Mbah Basuki pun sama dengan Mbah Narto. Meskipun ia merantau ke Yogyakarta tetapi ia tak pernah lupa dengan asal usulnya. Mbah Basuki sering menyanyikan lagu-lagu Madura. Terkadang ia tampil bila ada acara didesa. Ia bernyanyi keroncong bersama Mbah Narto. Lagu Tanduk Majeng adalah lagu kesukaannya. Kadang terdengar suara music lagu Madura dari rumahnya. Mbah Basuki pun tak pernah malu berbicara dengan logat Maduranya. Semua orang kagum pada Mbah Basuki. Anaknya yang sudah sarjana dan bekerja bahkan yang sulung sekarang sedang kuliah S2. Mbah Basuki merasa bersyukur diterima di lingkungan desa Tambakbayan.

Memang sudah dua hari Mbah Basuki pulang kampong ke Madura. Karena sudah lama tak pulang ke daeraah asalnya. Kemarin anaknya yang bungsu wisuda. Ia ingin berbagi kebahagiaan dengan saudaranya dikampung.

Mbah Narto dan Jeng Ninik adalah orang-orang yang menjadi saudara barunya Mbah Basuki. Sehingga saat pulang dari kampungnya Madura tak lupa Mbah Basuki membawakan oleh-oleh untuk saudara barunya itu. Batik Madura, lojuk, petis Madura ini adalah daftar oleh-oleh untuk saudara barunya itu.

Seperti sore itu tampak Mbah Basuki mendatangi rumah Mbah Narto. Meskipun Mbah Narto termasuk orang terpandang tapi Mbah Narto tidak sombong. Ia mau bertetangga dengan siapapun termasuk Mbah Basuki.

“Assalamu’alaikun.” Suara Mbah Basuki yang khas membangunkan Mbah Narto yang leyeh-leyeh dari istirahatnya. “Waalaikum sallam.” Jawab Mbah Narto dari dalam. Dari suaranya itu saja Mbah Narto sudah tahu kalau itu Mbah Basuki saudara yang sudah dua hari ini tidak muncul di masjid. Mbah Narto pun dengan semangat membukakan pintu. “Subhanallah, Alhamdulillah….saudaraku” kata Mbah Narto dengan senyumnya yang mengembang dan mereka berdua pun berpelukan erat. Begitulah jika bertemu saling berjabat tangan dan berpelukan sebagai saudara seiman. “Monggo…monggo Pak Basuki. Darimana saja? Sudah dua hari ini saya tidak melihat jenengan di masjid.” tanya Mbah Narto penuh penasaran. Dia akan dengan sukarela menolong Mbah Basuki jika Mbah Basuki memerlukan bantuannya. Dengan gaya khasnya Mbah Basuki pun bercerita kalau dia pulang ke kampong halaman untuk mengunjungi saudaranya dan syukuran putra bungsunya yang sudah menjadi sarjana. “Alhamdulillah….Pak bas…saya ikut senang….” kata Mbah Narto setelah mendengarkan cerita Mbah Basuki.

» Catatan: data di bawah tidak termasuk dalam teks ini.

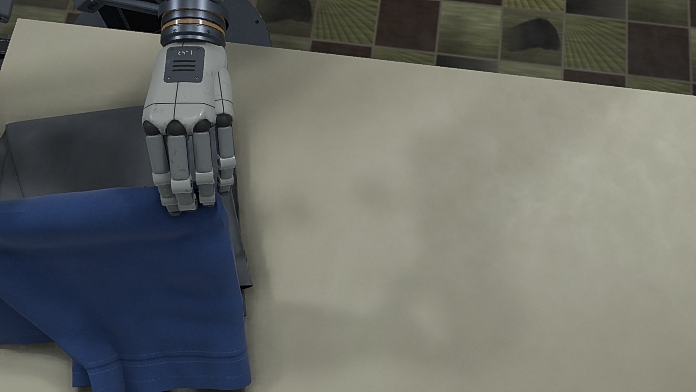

Mbah Narto dan Mbah Basuki pun asyik bercengkerama. Jeng Ninik pun tak lupa membawakan segelas teh hangat dan jajan pasar untuk teman mengobrol Mbah Narto suaminya dan Mbah Basuki. Jeng Ninik pun kembali ke belakang meninggalkan dua orang mbah-mbah untuk mengobrol.

Mbah Narto dan Mbah Basuki asyik mengobrol apa saja. Ada saja yang mereka obrolkan. Terutama Mbah Narto yang sering bertanya masalah agama karena dia memandang Mbah Basuki lebih paham daripada dia. Berbekal ilmu dari mondok Pak Basuki memang lebih paham dari Mbah Narto. Mbah Narto pun mengundang Mbah Basuki untuk menghadiri acara perayaan bersih desa di desa Tambakbayan.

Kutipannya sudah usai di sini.